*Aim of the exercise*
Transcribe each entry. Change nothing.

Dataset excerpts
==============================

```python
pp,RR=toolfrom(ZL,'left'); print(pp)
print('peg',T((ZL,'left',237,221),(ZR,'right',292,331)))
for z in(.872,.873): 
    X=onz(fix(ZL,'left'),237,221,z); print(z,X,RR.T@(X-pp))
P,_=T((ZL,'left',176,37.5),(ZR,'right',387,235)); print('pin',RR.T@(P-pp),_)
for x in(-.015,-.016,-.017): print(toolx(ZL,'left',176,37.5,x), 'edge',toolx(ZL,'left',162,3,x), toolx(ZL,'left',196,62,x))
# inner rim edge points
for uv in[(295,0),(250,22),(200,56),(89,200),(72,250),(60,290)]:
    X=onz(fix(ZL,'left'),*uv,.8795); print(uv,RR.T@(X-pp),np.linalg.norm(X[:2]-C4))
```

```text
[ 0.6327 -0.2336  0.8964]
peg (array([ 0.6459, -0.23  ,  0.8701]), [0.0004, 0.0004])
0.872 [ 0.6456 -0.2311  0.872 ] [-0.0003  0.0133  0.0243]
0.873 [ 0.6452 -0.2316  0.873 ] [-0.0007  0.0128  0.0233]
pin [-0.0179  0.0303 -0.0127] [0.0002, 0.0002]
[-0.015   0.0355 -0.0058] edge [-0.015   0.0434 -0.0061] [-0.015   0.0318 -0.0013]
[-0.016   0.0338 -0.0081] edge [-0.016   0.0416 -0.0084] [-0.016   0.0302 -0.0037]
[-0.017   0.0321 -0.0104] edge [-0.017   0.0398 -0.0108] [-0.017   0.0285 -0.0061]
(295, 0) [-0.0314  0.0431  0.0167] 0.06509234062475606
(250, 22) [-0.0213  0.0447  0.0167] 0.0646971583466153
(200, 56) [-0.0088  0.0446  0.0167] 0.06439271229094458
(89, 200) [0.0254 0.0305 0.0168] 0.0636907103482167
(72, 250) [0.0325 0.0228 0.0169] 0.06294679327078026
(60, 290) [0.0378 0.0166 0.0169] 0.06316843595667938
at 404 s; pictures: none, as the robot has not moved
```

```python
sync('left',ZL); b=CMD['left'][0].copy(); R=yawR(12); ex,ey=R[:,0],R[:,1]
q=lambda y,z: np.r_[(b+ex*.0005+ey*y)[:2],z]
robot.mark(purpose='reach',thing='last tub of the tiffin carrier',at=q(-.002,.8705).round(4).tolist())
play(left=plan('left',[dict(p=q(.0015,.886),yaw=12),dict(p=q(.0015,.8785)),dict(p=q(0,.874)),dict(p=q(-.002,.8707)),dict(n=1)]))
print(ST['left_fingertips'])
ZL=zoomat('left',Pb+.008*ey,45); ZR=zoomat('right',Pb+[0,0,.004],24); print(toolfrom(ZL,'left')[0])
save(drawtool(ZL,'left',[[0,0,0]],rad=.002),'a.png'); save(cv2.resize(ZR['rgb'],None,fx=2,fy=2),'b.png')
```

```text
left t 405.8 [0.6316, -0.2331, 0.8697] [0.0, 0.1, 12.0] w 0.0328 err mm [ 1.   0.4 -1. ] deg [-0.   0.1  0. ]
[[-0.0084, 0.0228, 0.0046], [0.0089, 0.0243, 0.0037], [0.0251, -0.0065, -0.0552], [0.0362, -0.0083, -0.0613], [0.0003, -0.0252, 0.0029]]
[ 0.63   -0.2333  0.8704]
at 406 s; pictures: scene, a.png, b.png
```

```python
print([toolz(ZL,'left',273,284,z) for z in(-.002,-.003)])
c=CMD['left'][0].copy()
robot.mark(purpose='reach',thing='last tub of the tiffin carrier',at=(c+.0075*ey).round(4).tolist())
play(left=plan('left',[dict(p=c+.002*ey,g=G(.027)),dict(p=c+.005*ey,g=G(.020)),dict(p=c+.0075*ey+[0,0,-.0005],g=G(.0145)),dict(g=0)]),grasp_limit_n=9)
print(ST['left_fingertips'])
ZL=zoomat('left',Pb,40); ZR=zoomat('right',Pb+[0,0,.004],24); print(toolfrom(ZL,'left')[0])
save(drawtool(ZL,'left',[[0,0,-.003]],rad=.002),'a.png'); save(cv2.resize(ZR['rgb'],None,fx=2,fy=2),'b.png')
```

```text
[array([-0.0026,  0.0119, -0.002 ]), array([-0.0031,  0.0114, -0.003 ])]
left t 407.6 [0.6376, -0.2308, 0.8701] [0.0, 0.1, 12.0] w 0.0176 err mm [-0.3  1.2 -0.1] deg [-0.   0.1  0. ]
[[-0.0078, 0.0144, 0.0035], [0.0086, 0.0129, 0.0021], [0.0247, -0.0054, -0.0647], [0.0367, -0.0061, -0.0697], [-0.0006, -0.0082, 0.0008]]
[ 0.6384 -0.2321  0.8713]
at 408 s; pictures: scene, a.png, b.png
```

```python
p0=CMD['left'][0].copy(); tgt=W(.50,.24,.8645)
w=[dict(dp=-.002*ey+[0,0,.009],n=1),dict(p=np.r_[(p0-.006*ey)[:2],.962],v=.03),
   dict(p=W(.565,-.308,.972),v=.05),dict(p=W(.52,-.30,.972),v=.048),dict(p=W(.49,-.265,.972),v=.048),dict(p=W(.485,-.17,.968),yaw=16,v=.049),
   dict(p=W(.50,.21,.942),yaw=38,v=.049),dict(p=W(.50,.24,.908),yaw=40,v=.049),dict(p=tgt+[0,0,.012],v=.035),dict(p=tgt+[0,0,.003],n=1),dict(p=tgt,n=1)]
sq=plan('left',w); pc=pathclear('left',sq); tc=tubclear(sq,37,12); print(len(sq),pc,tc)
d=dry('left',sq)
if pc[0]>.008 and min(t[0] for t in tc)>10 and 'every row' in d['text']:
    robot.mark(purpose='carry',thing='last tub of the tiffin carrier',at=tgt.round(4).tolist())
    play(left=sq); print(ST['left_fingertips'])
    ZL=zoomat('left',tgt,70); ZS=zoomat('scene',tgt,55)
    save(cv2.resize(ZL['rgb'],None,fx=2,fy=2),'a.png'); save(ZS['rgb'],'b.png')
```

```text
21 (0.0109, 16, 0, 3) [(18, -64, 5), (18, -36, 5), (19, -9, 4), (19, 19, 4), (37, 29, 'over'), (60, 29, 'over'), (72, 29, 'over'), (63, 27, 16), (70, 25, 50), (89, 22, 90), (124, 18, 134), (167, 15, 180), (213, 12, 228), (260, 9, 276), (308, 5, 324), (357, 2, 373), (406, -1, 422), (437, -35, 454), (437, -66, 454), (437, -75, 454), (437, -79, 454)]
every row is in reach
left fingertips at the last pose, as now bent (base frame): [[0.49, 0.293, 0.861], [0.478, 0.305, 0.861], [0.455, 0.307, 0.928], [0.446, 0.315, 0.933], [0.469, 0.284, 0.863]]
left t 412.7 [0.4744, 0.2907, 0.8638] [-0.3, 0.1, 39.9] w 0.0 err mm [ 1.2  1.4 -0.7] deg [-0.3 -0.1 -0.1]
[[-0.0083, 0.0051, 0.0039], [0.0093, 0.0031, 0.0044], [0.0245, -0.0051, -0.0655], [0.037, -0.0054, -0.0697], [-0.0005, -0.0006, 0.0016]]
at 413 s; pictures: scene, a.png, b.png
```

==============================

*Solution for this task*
```python
pp,RR=toolfrom(ZL,'left'); print(pp)
print('peg',T((ZL,'left',237,221),(ZR,'right',292,331)))
for z in(.872,.873): 
    X=onz(fix(ZL,'left'),237,221,z); print(z,X,RR.T@(X-pp))
P,_=T((ZL,'left',176,37.5),(ZR,'right',387,235)); print('pin',RR.T@(P-pp),_)
for x in(-.015,-.016,-.017): print(toolx(ZL,'left',176,37.5,x), 'edge',toolx(ZL,'left',162,3,x), toolx(ZL,'left',196,62,x))
# inner rim edge points
for uv in[(295,0),(250,22),(200,56),(89,200),(72,250),(60,290)]:
    X=onz(fix(ZL,'left'),*uv,.8795); print(uv,RR.T@(X-pp),np.linalg.norm(X[:2]-C4))
```

```text
[ 0.6327 -0.2336  0.8964]
peg (array([ 0.6459, -0.23  ,  0.8701]), [0.0004, 0.0004])
0.872 [ 0.6456 -0.2311  0.872 ] [-0.0003  0.0133  0.0243]
0.873 [ 0.6452 -0.2316  0.873 ] [-0.0007  0.0128  0.0233]
pin [-0.0179  0.0303 -0.0127] [0.0002, 0.0002]
[-0.015   0.0355 -0.0058] edge [-0.015   0.0434 -0.0061] [-0.015   0.0318 -0.0013]
[-0.016   0.0338 -0.0081] edge [-0.016   0.0416 -0.0084] [-0.016   0.0302 -0.0037]
[-0.017   0.0321 -0.0104] edge [-0.017   0.0398 -0.0108] [-0.017   0.0285 -0.0061]
(295, 0) [-0.0314  0.0431  0.0167] 0.06509234062475606
(250, 22) [-0.0213  0.0447  0.0167] 0.0646971583466153
(200, 56) [-0.0088  0.0446  0.0167] 0.06439271229094458
(89, 200) [0.0254 0.0305 0.0168] 0.0636907103482167
(72, 250) [0.0325 0.0228 0.0169] 0.06294679327078026
(60, 290) [0.0378 0.0166 0.0169] 0.06316843595667938
at 404 s; pictures: none, as the robot has not moved
```

```python
sync('left',ZL); b=CMD['left'][0].copy(); R=yawR(12); ex,ey=R[:,0],R[:,1]
q=lambda y,z: np.r_[(b+ex*.0005+ey*y)[:2],z]
robot.mark(purpose='reach',thing='last tub of the tiffin carrier',at=q(-.002,.8705).round(4).tolist())
play(left=plan('left',[dict(p=q(.0015,.886),yaw=12),dict(p=q(.0015,.8785)),dict(p=q(0,.874)),dict(p=q(-.002,.8707)),dict(n=1)]))
print(ST['left_fingertips'])
ZL=zoomat('left',Pb+.008*ey,45); ZR=zoomat('right',Pb+[0,0,.004],24); print(toolfrom(ZL,'left')[0])
save(drawtool(ZL,'left',[[0,0,0]],rad=.002),'a.png'); save(cv2.resize(ZR['rgb'],None,fx=2,fy=2),'b.png')
```

```text
left t 405.8 [0.6316, -0.2331, 0.8697] [0.0, 0.1, 12.0] w 0.0328 err mm [ 1.   0.4 -1. ] deg [-0.   0.1  0. ]
[[-0.0084, 0.0228, 0.0046], [0.0089, 0.0243, 0.0037], [0.0251, -0.0065, -0.0552], [0.0362, -0.0083, -0.0613], [0.0003, -0.0252, 0.0029]]
[ 0.63   -0.2333  0.8704]
at 406 s; pictures: scene, a.png, b.png
```

```python
print([toolz(ZL,'left',273,284,z) for z in(-.002,-.003)])
c=CMD['left'][0].copy()
robot.mark(purpose='reach',thing='last tub of the tiffin carrier',at=(c+.0075*ey).round(4).tolist())
play(left=plan('left',[dict(p=c+.002*ey,g=G(.027)),dict(p=c+.005*ey,g=G(.020)),dict(p=c+.0075*ey+[0,0,-.0005],g=G(.0145)),dict(g=0)]),grasp_limit_n=9)
print(ST['left_fingertips'])
ZL=zoomat('left',Pb,40); ZR=zoomat('right',Pb+[0,0,.004],24); print(toolfrom(ZL,'left')[0])
save(drawtool(ZL,'left',[[0,0,-.003]],rad=.002),'a.png'); save(cv2.resize(ZR['rgb'],None,fx=2,fy=2),'b.png')
```

```text
[array([-0.0026,  0.0119, -0.002 ]), array([-0.0031,  0.0114, -0.003 ])]
left t 407.6 [0.6376, -0.2308, 0.8701] [0.0, 0.1, 12.0] w 0.0176 err mm [-0.3  1.2 -0.1] deg [-0.   0.1  0. ]
[[-0.0078, 0.0144, 0.0035], [0.0086, 0.0129, 0.0021], [0.0247, -0.0054, -0.0647], [0.0367, -0.0061, -0.0697], [-0.0006, -0.0082, 0.0008]]
[ 0.6384 -0.2321  0.8713]
at 408 s; pictures: scene, a.png, b.png
```

```python
p0=CMD['left'][0].copy(); tgt=W(.50,.24,.8645)
w=[dict(dp=-.002*ey+[0,0,.009],n=1),dict(p=np.r_[(p0-.006*ey)[:2],.962],v=.03),
   dict(p=W(.565,-.308,.972),v=.05),dict(p=W(.52,-.30,.972),v=.048),dict(p=W(.49,-.265,.972),v=.048),dict(p=W(.485,-.17,.968),yaw=16,v=.049),
   dict(p=W(.50,.21,.942),yaw=38,v=.049),dict(p=W(.50,.24,.908),yaw=40,v=.049),dict(p=tgt+[0,0,.012],v=.035),dict(p=tgt+[0,0,.003],n=1),dict(p=tgt,n=1)]
sq=plan('left',w); pc=pathclear('left',sq); tc=tubclear(sq,37,12); print(len(sq),pc,tc)
d=dry('left',sq)
if pc[0]>.008 and min(t[0] for t in tc)>10 and 'every row' in d['text']:
    robot.mark(purpose='carry',thing='last tub of the tiffin carrier',at=tgt.round(4).tolist())
    play(left=sq); print(ST['left_fingertips'])
    ZL=zoomat('left',tgt,70); ZS=zoomat('scene',tgt,55)
    save(cv2.resize(ZL['rgb'],None,fx=2,fy=2),'a.png'); save(ZS['rgb'],'b.png')
```

```text
21 (0.0109, 16, 0, 3) [(18, -64, 5), (18, -36, 5), (19, -9, 4), (19, 19, 4), (37, 29, 'over'), (60, 29, 'over'), (72, 29, 'over'), (63, 27, 16), (70, 25, 50), (89, 22, 90), (124, 18, 134), (167, 15, 180), (213, 12, 228), (260, 9, 276), (308, 5, 324), (357, 2, 373), (406, -1, 422), (437, -35, 454), (437, -66, 454), (437, -75, 454), (437, -79, 454)]
every row is in reach
left fingertips at the last pose, as now bent (base frame): [[0.49, 0.293, 0.861], [0.478, 0.305, 0.861], [0.455, 0.307, 0.928], [0.446, 0.315, 0.933], [0.469, 0.284, 0.863]]
left t 412.7 [0.4744, 0.2907, 0.8638] [-0.3, 0.1, 39.9] w 0.0 err mm [ 1.2  1.4 -0.7] deg [-0.3 -0.1 -0.1]
[[-0.0083, 0.0051, 0.0039], [0.0093, 0.0031, 0.0044], [0.0245, -0.0051, -0.0655], [0.037, -0.0054, -0.0697], [-0.0005, -0.0006, 0.0016]]
at 413 s; pictures: scene, a.png, b.png
```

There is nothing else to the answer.